ちびねこ

空白のちびねこのレビュー・感想・評価

空白(2021年製作の映画)
4.0
最初に課題を出されてしまう。
①花音は万引きをしたのか、しようとしたのか、していないのか?
②青柳は花音に何かをしたのか、しようとしたのか、していないのか?
正解が描かれていないので、ここは観る方それぞれの捉え方になってしまいます。

スピード違反を理由にパトカーから追跡を受け逃走していた乗用車が、他の走行していた自動車に衝突し、その車に乗っていた女性が怪我をしたという事件がありました。
その女性からパトカーの追跡は行き過ぎだったと訴えられましたが、裁判所は違法では無いと訴えを退けました。
逃げた花音を青柳が執ように追いかけたとしたらどうなのか?
映画を観ている限り、青柳は性犯罪を犯す人間には全く見えない。
花音はというととても大人しそうで、担任からも説教されて家では常に威圧的な父親に萎縮してしまっている。
スーパーの化粧品売り場で何となく手にしたマニキュアを“ふっ”とポケットに入れてしまった…かも、知れない。
たかが万引きごときと思うかもだけど、あんな個人スーパーでは小さな金額だってその損失は大きい。

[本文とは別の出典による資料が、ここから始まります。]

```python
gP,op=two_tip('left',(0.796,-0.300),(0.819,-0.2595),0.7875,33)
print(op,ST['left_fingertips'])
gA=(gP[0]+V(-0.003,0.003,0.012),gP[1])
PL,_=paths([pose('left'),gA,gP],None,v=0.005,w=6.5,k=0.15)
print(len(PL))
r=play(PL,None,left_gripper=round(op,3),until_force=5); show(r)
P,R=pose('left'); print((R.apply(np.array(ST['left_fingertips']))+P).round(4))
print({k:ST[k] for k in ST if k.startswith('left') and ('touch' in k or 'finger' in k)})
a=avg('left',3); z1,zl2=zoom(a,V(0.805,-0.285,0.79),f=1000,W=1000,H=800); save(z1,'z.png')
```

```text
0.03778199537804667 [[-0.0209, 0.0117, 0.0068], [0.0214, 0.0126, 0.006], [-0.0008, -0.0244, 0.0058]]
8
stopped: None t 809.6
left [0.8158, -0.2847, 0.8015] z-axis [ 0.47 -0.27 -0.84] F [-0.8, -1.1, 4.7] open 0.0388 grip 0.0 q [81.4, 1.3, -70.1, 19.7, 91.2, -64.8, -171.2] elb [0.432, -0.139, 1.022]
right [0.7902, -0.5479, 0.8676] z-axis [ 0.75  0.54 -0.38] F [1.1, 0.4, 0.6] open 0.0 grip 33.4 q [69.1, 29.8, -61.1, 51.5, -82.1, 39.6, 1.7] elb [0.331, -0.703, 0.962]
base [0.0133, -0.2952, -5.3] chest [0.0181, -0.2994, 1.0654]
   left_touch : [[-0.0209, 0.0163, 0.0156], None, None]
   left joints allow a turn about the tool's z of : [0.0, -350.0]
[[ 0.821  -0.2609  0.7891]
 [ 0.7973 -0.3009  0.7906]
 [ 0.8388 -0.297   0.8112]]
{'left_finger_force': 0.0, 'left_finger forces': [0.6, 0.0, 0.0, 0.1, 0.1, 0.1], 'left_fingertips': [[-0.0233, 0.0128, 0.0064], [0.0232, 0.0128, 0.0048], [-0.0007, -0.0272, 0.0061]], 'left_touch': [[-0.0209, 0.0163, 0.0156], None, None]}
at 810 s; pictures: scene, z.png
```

車を運転する以上、いつでも殺人犯になり得る事を心に止めておかなければいけない。
まさに今回のように、花音を最初に轢いてしまった女性。
自責の念に駆られ自殺してしまう。
その後に完全に轢き殺してしまったであろうトレーラーの運転手はその後は全く出て来ない。
葬儀に向う添田。
何を今更と思う。
母と共に謝りに来た時の添田の態度が全ての原因だとは思わないけど、もちろん添田の父親としての気持ちは分からなくも無いけど、誰彼構わず怒りをぶつける事は許される事なのか。
いや、確かにそれは悲痛な叫びなんだけど。
この時の緑の台詞には圧巻。
また、自分を責める被害者を作ってしまった。
他にも花音の担任の今井も胸を痛めている。

結局、最初に出された課題が解けない以上は、だれもが被害者であって誰もが加害者になってしまう。
久し振りにとても重く考えさせられた作品でした。